Verlassen wird das Unternehmen in Folge des Skandals auf jeden Fall der Finanzchef Stephan Lynen. Der Chief Financial Officer (CFO) wird demnach zum 1. Juli 2022 ausscheiden, „um einen Neustart zu ermöglichen“. Dies erfolge „aus eigenem Entschluss“, wie es in der Mitteilung heißt. „Ich habe den persönlichen Entschluss gefasst, mich zurückzuziehen und eine neue Herausforderung zu suchen“, erklärte Lynen.
„Wir sind Stephan dankbar für seine Beiträge in verschiedenen Führungspositionen, die den Abschluss dieser Untersuchung und die Gewährleistung eines reibungslosen Übergangs ermöglicht haben“, sagte Peter Steiner, Vorsitzender des Audit Committee.
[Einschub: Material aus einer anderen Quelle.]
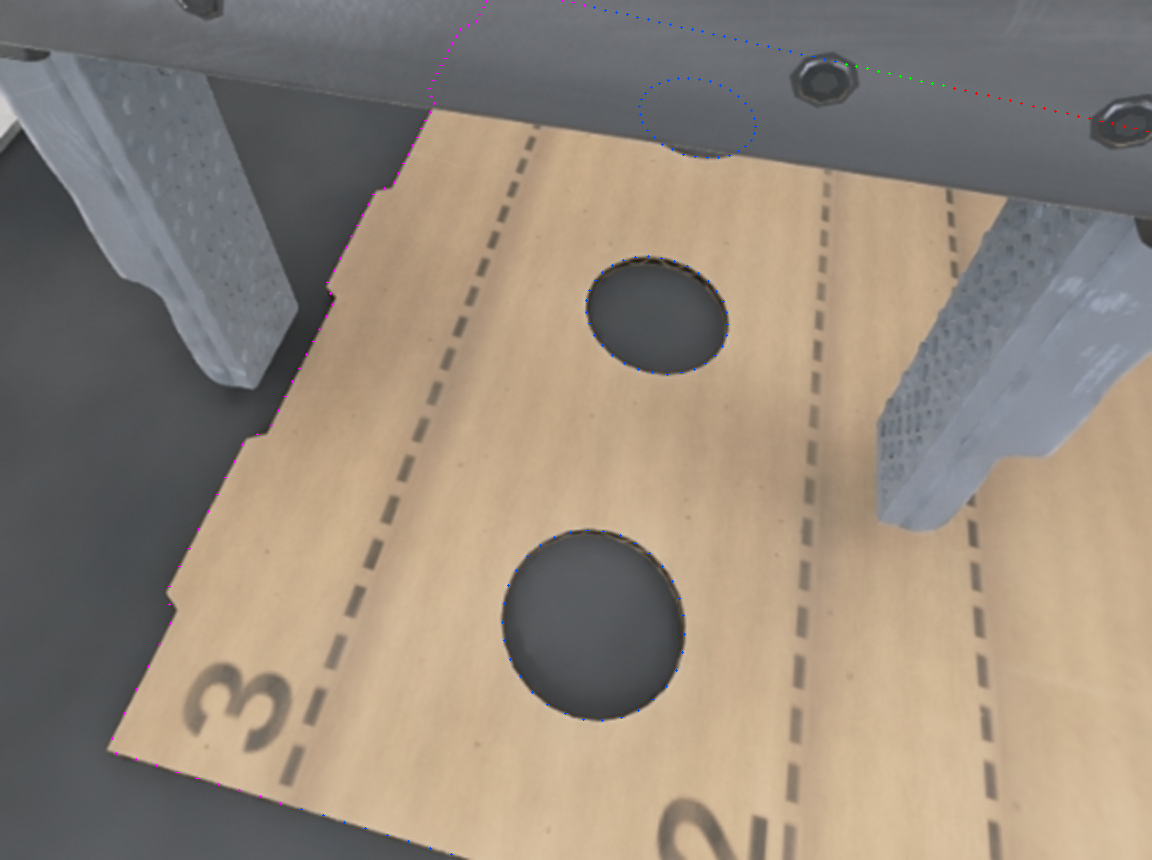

Auch ein Nachfolger im Amt des CFO ist schon gefunden. Der Nachfolger Bill Collins wechselt am 1. Juli 2022 vom französischen Energiekonzern Engie zu Clariant. Zuletzt war er dort ebenfalls als Chief Financial Officer sowie als Chief Executive Officer für Nordamerika tätig. Er bringe langjährige Erfahrung ein bei „Performancesteigerungen und umfassenden Transformationsmaßnahmen in komplexen globalen Unternehmen“ ein, unter anderem bei Akzonobel, Eaton sowie Schneider Electric. „Ich freue mich sehr, dass Bill zu Clariant kommt. Er ist eine hoch angesehene Führungskraft im Finanzbereich, und seine Expertise wird sich für die Leitung unserer Finanzorganisation und für unsere leistungsorientierte Kultur als ungemein wertvoll erweisen. Als Amerikaner, der in den USA, Frankreich, Japan, den Niederlanden und der Schweiz gelebt und gearbeitet hat, erweitert Bill die Vielfalt im Führungsteam von Clariant“, erklärte Clariant-CEO Conrad Keijzer.